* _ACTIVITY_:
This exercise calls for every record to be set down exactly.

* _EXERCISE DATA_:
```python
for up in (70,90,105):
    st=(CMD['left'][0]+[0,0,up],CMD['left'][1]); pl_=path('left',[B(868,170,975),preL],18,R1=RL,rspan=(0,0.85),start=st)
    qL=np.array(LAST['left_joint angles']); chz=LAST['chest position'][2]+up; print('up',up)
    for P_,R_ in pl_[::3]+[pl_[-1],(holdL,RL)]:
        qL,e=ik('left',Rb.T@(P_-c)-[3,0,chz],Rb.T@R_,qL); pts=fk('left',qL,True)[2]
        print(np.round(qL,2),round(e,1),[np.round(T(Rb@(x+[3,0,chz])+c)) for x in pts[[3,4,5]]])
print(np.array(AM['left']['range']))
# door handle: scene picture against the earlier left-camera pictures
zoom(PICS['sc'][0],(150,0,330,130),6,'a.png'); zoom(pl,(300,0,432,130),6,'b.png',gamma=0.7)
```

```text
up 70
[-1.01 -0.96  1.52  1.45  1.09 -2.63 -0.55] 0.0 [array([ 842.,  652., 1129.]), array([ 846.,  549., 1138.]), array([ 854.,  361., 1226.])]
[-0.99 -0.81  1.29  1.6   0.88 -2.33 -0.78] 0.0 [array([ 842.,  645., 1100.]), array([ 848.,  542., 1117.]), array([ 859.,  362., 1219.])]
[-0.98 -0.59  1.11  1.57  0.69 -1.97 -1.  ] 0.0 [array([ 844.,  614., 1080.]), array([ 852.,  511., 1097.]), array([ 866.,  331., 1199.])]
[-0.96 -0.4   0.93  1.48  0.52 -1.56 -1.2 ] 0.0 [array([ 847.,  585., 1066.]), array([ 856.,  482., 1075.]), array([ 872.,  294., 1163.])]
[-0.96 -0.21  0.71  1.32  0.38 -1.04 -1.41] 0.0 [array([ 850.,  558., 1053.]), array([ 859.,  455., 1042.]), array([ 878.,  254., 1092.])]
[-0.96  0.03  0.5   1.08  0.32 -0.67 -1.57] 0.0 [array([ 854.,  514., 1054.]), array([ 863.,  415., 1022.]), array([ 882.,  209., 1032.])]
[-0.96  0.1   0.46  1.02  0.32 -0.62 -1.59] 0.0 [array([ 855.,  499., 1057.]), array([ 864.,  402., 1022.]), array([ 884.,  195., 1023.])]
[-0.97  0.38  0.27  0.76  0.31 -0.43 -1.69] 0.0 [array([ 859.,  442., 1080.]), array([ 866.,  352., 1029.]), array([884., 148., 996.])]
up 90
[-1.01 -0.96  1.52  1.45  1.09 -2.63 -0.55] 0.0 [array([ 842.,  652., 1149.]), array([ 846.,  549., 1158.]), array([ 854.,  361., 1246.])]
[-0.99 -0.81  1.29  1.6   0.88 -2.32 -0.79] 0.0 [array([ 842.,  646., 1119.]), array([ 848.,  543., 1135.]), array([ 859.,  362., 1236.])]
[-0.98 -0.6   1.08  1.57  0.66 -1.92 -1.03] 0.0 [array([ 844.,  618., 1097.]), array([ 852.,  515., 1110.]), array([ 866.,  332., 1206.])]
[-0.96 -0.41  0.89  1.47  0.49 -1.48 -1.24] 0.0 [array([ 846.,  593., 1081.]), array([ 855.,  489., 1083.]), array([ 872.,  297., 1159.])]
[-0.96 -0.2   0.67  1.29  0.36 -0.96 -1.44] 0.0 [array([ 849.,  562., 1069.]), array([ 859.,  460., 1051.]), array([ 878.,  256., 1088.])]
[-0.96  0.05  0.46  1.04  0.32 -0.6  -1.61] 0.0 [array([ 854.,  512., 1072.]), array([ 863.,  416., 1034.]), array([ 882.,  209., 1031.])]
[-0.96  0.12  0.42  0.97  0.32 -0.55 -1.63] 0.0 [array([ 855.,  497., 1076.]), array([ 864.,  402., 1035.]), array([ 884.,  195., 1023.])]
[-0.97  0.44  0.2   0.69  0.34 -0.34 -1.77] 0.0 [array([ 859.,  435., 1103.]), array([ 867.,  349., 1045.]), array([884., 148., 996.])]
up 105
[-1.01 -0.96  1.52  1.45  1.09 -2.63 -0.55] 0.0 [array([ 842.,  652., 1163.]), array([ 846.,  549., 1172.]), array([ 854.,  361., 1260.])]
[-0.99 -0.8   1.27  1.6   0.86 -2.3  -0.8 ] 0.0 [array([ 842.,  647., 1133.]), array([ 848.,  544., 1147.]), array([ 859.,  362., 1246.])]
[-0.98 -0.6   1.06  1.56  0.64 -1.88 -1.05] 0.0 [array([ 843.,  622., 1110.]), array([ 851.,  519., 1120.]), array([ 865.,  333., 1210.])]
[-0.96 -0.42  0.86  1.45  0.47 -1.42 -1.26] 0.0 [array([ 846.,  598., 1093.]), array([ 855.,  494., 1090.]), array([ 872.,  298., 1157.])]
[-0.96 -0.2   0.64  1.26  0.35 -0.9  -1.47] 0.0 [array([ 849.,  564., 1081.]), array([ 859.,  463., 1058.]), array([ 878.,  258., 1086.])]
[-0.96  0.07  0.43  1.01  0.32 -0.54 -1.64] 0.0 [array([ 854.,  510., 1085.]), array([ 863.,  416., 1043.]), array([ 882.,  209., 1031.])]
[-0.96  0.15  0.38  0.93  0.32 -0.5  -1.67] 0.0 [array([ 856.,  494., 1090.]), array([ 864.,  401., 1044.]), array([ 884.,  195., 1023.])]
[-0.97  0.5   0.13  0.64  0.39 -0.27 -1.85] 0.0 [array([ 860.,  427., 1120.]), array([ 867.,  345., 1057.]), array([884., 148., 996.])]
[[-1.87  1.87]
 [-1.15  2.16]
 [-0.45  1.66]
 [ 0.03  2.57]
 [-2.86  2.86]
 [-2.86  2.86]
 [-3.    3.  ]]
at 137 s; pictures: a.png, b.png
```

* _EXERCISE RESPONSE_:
```python
for up in (70,90,105):
    st=(CMD['left'][0]+[0,0,up],CMD['left'][1]); pl_=path('left',[B(868,170,975),preL],18,R1=RL,rspan=(0,0.85),start=st)
    qL=np.array(LAST['left_joint angles']); chz=LAST['chest position'][2]+up; print('up',up)
    for P_,R_ in pl_[::3]+[pl_[-1],(holdL,RL)]:
        qL,e=ik('left',Rb.T@(P_-c)-[3,0,chz],Rb.T@R_,qL); pts=fk('left',qL,True)[2]
        print(np.round(qL,2),round(e,1),[np.round(T(Rb@(x+[3,0,chz])+c)) for x in pts[[3,4,5]]])
print(np.array(AM['left']['range']))
# door handle: scene picture against the earlier left-camera pictures
zoom(PICS['sc'][0],(150,0,330,130),6,'a.png'); zoom(pl,(300,0,432,130),6,'b.png',gamma=0.7)
```

```text
up 70
[-1.01 -0.96  1.52  1.45  1.09 -2.63 -0.55] 0.0 [array([ 842.,  652., 1129.]), array([ 846.,  549., 1138.]), array([ 854.,  361., 1226.])]
[-0.99 -0.81  1.29  1.6   0.88 -2.33 -0.78] 0.0 [array([ 842.,  645., 1100.]), array([ 848.,  542., 1117.]), array([ 859.,  362., 1219.])]
[-0.98 -0.59  1.11  1.57  0.69 -1.97 -1.  ] 0.0 [array([ 844.,  614., 1080.]), array([ 852.,  511., 1097.]), array([ 866.,  331., 1199.])]
[-0.96 -0.4   0.93  1.48  0.52 -1.56 -1.2 ] 0.0 [array([ 847.,  585., 1066.]), array([ 856.,  482., 1075.]), array([ 872.,  294., 1163.])]
[-0.96 -0.21  0.71  1.32  0.38 -1.04 -1.41] 0.0 [array([ 850.,  558., 1053.]), array([ 859.,  455., 1042.]), array([ 878.,  254., 1092.])]
[-0.96  0.03  0.5   1.08  0.32 -0.67 -1.57] 0.0 [array([ 854.,  514., 1054.]), array([ 863.,  415., 1022.]), array([ 882.,  209., 1032.])]
[-0.96  0.1   0.46  1.02  0.32 -0.62 -1.59] 0.0 [array([ 855.,  499., 1057.]), array([ 864.,  402., 1022.]), array([ 884.,  195., 1023.])]
[-0.97  0.38  0.27  0.76  0.31 -0.43 -1.69] 0.0 [array([ 859.,  442., 1080.]), array([ 866.,  352., 1029.]), array([884., 148., 996.])]
up 90
[-1.01 -0.96  1.52  1.45  1.09 -2.63 -0.55] 0.0 [array([ 842.,  652., 1149.]), array([ 846.,  549., 1158.]), array([ 854.,  361., 1246.])]
[-0.99 -0.81  1.29  1.6   0.88 -2.32 -0.79] 0.0 [array([ 842.,  646., 1119.]), array([ 848.,  543., 1135.]), array([ 859.,  362., 1236.])]
[-0.98 -0.6   1.08  1.57  0.66 -1.92 -1.03] 0.0 [array([ 844.,  618., 1097.]), array([ 852.,  515., 1110.]), array([ 866.,  332., 1206.])]
[-0.96 -0.41  0.89  1.47  0.49 -1.48 -1.24] 0.0 [array([ 846.,  593., 1081.]), array([ 855.,  489., 1083.]), array([ 872.,  297., 1159.])]
[-0.96 -0.2   0.67  1.29  0.36 -0.96 -1.44] 0.0 [array([ 849.,  562., 1069.]), array([ 859.,  460., 1051.]), array([ 878.,  256., 1088.])]
[-0.96  0.05  0.46  1.04  0.32 -0.6  -1.61] 0.0 [array([ 854.,  512., 1072.]), array([ 863.,  416., 1034.]), array([ 882.,  209., 1031.])]
[-0.96  0.12  0.42  0.97  0.32 -0.55 -1.63] 0.0 [array([ 855.,  497., 1076.]), array([ 864.,  402., 1035.]), array([ 884.,  195., 1023.])]
[-0.97  0.44  0.2   0.69  0.34 -0.34 -1.77] 0.0 [array([ 859.,  435., 1103.]), array([ 867.,  349., 1045.]), array([884., 148., 996.])]
up 105
[-1.01 -0.96  1.52  1.45  1.09 -2.63 -0.55] 0.0 [array([ 842.,  652., 1163.]), array([ 846.,  549., 1172.]), array([ 854.,  361., 1260.])]
[-0.99 -0.8   1.27  1.6   0.86 -2.3  -0.8 ] 0.0 [array([ 842.,  647., 1133.]), array([ 848.,  544., 1147.]), array([ 859.,  362., 1246.])]
[-0.98 -0.6   1.06  1.56  0.64 -1.88 -1.05] 0.0 [array([ 843.,  622., 1110.]), array([ 851.,  519., 1120.]), array([ 865.,  333., 1210.])]
[-0.96 -0.42  0.86  1.45  0.47 -1.42 -1.26] 0.0 [array([ 846.,  598., 1093.]), array([ 855.,  494., 1090.]), array([ 872.,  298., 1157.])]
[-0.96 -0.2   0.64  1.26  0.35 -0.9  -1.47] 0.0 [array([ 849.,  564., 1081.]), array([ 859.,  463., 1058.]), array([ 878.,  258., 1086.])]
[-0.96  0.07  0.43  1.01  0.32 -0.54 -1.64] 0.0 [array([ 854.,  510., 1085.]), array([ 863.,  416., 1043.]), array([ 882.,  209., 1031.])]
[-0.96  0.15  0.38  0.93  0.32 -0.5  -1.67] 0.0 [array([ 856.,  494., 1090.]), array([ 864.,  401., 1044.]), array([ 884.,  195., 1023.])]
[-0.97  0.5   0.13  0.64  0.39 -0.27 -1.85] 0.0 [array([ 860.,  427., 1120.]), array([ 867.,  345., 1057.]), array([884., 148., 996.])]
[[-1.87  1.87]
 [-1.15  2.16]
 [-0.45  1.66]
 [ 0.03  2.57]
 [-2.86  2.86]
 [-2.86  2.86]
 [-3.    3.  ]]
at 137 s; pictures: a.png, b.png
```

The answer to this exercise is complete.